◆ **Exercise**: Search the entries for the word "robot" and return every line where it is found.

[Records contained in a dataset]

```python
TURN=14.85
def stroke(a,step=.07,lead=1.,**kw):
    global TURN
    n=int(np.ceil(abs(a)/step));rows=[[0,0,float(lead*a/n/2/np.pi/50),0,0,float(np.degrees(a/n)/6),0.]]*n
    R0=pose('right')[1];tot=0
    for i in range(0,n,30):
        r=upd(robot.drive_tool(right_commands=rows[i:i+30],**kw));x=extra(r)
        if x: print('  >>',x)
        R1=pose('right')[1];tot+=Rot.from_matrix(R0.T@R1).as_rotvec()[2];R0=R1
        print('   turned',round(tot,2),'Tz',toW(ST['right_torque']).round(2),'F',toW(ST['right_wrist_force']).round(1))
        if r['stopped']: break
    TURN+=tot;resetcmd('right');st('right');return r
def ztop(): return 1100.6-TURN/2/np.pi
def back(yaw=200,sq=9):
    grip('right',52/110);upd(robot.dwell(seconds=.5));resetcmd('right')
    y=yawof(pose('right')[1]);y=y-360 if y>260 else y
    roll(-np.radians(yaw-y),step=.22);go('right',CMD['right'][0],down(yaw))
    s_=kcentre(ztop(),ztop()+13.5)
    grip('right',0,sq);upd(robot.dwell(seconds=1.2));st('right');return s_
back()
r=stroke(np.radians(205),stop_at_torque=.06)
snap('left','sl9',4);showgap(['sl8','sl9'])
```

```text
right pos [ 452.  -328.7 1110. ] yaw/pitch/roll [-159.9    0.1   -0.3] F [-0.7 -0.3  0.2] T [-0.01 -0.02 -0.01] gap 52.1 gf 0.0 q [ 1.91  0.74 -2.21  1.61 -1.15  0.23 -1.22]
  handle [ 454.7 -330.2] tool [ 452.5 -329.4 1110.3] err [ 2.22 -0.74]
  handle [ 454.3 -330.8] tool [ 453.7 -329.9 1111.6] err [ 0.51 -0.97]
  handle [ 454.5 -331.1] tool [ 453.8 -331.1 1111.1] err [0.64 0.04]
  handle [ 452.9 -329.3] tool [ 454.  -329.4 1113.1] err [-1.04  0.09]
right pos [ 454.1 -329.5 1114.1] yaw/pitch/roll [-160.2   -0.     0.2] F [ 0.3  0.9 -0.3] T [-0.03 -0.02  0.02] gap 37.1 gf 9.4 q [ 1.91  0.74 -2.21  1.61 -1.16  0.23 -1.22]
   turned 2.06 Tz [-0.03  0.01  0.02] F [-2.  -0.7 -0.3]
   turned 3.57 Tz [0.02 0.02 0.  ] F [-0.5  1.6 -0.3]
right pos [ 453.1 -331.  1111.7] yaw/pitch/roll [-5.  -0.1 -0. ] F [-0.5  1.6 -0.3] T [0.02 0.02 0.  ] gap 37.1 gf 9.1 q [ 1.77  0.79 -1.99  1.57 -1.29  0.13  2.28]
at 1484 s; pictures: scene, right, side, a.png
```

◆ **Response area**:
        r=upd(robot.drive_tool(right_commands=rows[i:i+30],**kw));x=extra(r)
    grip('right',52/110);upd(robot.dwell(seconds=.5));resetcmd('right')
    grip('right',0,sq);upd(robot.dwell(seconds=1.2));st('right');return s_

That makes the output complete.